Referring to FIG. 1B, a method of treating subterranean formation 24 is illustrated. The method will now be described with reference to the other Figures. Referring to FIG. 1A, in a stage 40, the subterranean formation 24 is modified with a surface energy reducing agent, for example from addition system 18. Modifying may be carried out by injecting fracturing fluid comprising the surface energy reducing agent. For example, a pad of base fluid from tank 10 may be combined with surface energy reducing agent from addition unit 18, and pumped via frac pressure pump 20 down well 22. However, the surface energy reducing agent may also be injected neat or with another suitable fluid. As the surface energy reducing agent contacts the subterranean formation, the surface energy reducing agent may coat the formation (FIG. 2B) and effectively reducing the surface energy of the formation. In some embodiments substantially the entire surface area of the subterranean formation that will come into contact with the fracturing fluid is coated. In some cases, the surface energy reducing agent is supplied throughout the entire injection of frac fluid. In some embodiments, the proppant used, such as sand, may be pre-coated or co-injected with surface energy reducing agent. Coating a surface reduces roughness of the coated surface and thus is beneficial as adherence may increase with greater degrees of roughness.

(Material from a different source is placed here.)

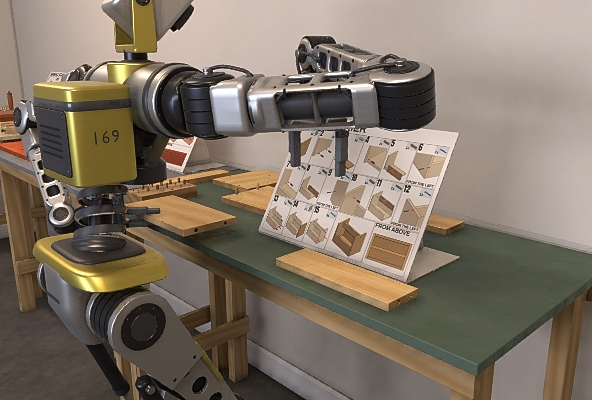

In a stage 42, a fracturing fluid containing a base fluid, for example from tank 10, and a gelling agent, for example from addition unit 16, is injected into the subterranean formation 24. The treatment, which may be a fracturing treatment, may then be completed, for example by pressuring up the fluid in well 22 to frac, and delivering proppant from addition unit 16 into the fractures formed in the subterranean formation.

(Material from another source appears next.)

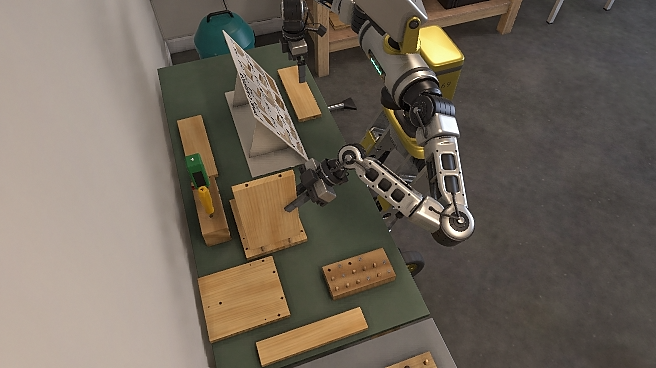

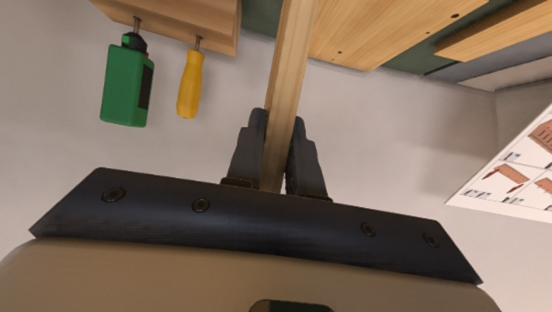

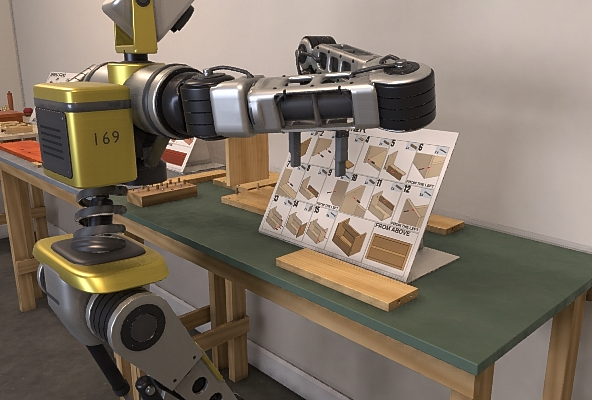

Referring to FIGS. 2A and 2B, the effect of the surface energy reducing agent 44 will now be described. FIG. 2A illustrates a situation where the injected gelling agent 46 has a surface tension that is lower than the surface energy of the formation 24. As is shown, a contact angle 45 less than 90 degrees indicates high adherence. In most formations, for example sandstone formations, the surface energy of the formation 24 will be larger than the surface tension of the gelling agent 46, effectively causing gelling agent 46 to wet and adhere to the formation 24. FIG. 2B illustrates the beneficial effect of the surface energy reducing agent 44, which has been selected to effectively reduce the surface energy of the formation 24 to at or below the surface tension of the gelling agent 46. In FIG. 2B, the contact angle 45 is greater than 90 degrees, indicating a low degree of wetting, and likely a low degree of adherence. Thus, for a polymer gel such as polyacrylamide gel with a surface tension of 35, the surface energy reducing agent 44 must reduce the surface energy to thirty-five dynes/cm or lower, for example down to twenty dynes/cm. In most cases, the desired result will be achieved if the surface energy reducing agent 44 is selected to reduce the net force of adhesion between the subterranean formation 24 and the gelling agent (FFG) from above to below the net force of cohesion of the gelling agent (FGG).

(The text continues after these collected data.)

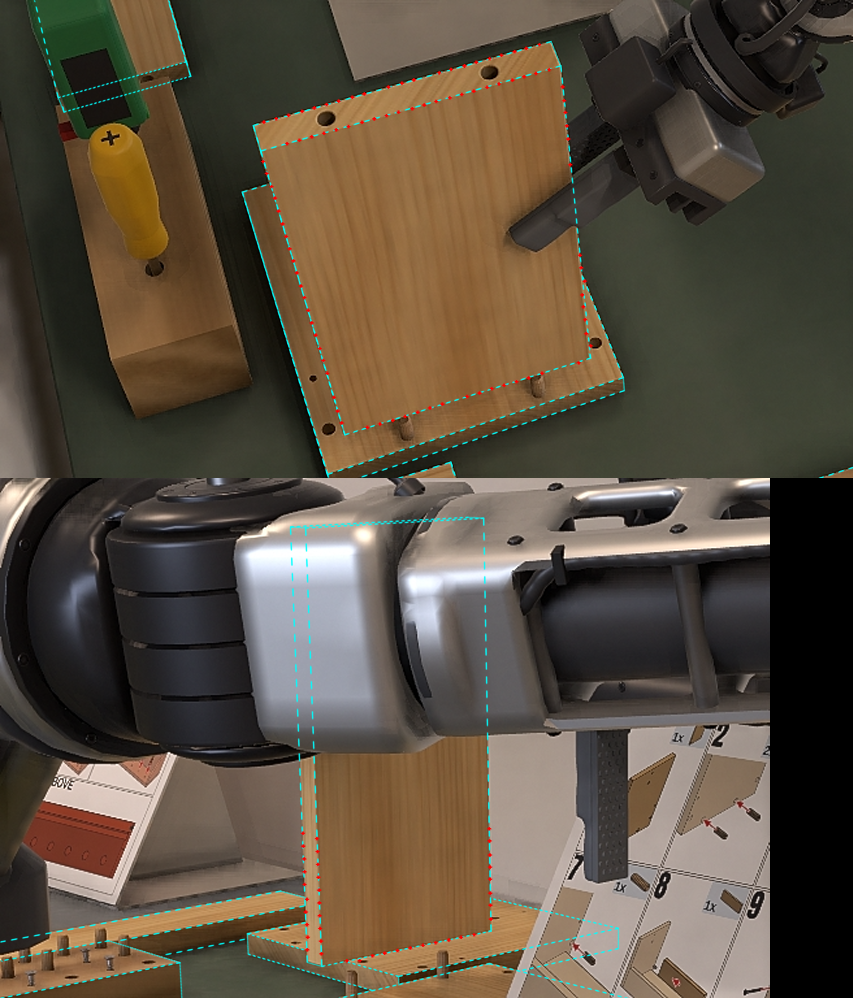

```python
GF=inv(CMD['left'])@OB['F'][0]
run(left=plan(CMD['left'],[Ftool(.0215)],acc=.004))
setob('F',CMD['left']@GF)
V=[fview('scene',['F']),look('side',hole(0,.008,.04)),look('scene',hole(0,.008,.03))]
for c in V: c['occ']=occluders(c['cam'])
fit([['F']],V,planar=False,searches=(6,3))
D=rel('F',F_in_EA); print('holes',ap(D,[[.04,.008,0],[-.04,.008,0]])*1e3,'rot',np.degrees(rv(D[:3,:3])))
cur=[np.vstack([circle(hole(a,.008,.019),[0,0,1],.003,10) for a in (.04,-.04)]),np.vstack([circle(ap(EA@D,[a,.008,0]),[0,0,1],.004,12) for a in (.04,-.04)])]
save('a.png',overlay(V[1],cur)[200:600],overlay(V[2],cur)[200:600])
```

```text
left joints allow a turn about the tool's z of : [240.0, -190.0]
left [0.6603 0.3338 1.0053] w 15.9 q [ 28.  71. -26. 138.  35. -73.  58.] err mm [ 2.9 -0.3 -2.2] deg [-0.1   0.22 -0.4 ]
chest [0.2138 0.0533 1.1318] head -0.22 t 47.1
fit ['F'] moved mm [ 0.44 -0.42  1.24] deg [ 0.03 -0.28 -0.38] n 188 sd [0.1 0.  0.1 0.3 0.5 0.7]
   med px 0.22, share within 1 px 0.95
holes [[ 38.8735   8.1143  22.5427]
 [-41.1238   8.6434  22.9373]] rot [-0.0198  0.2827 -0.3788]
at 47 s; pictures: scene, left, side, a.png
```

The surface energy reducing agent 44 may be selected such that the modified subterranean formation shown in FIG. 2B does not bond, for example chemically, with the gelling agent 46. For example, the surface energy reducing agent 44 may be selected to form a hydrophobic coating if the gelling agent 46 is known to be hydrophilic. Thus, when the frac pressure is reduced and flowback induced, gelling agent 46 is able to slide off of formation 24 and be removed from the well 22. The surface energy reducing agent 44 may also be selected to adhere to the subterranean formation 24 more strongly than the gelling agent 46 adheres to the subterranean formation 24. Thus, diffusion of the gelling agent 46 into the thin film coating formed by the surface energy reducing agent 46 does not result in gelling agent 46 displacing surface energy reducing agent 44 and adhering to the formation 24. However, in some cases this is not required, and a thin low adherence film of surface energy reducing agent may be sufficient to allow substantial removal of gelling agent and related chemicals from the well 22.

The gelling agent 46 selected may have a surface tension of between twenty and forty-six dynes/cm when in the subterranean formation after breaking. In some cases the method includes the stage of breaking a gel, formed of the gelling agent 46, in the subterranean formation 24, in which the surface energy reducing agent 44 is selected to effectively reduce the surface energy of the subterranean formation 24 to at or below the surface tension of the gelling agent 46 when broken. Thus, the broken gelling agent is targeted by the surface energy reducing agent 44, as it is broken gel that may be left in formation 24. This may be a consideration if the gelling agent changes surface tension upon breaking due to a chemical change in the gelling agent. The surface energy reducing agent may make the formation 24 omniphobic, in order to allow easy removal of the base fluid as well as the fracturing chemicals.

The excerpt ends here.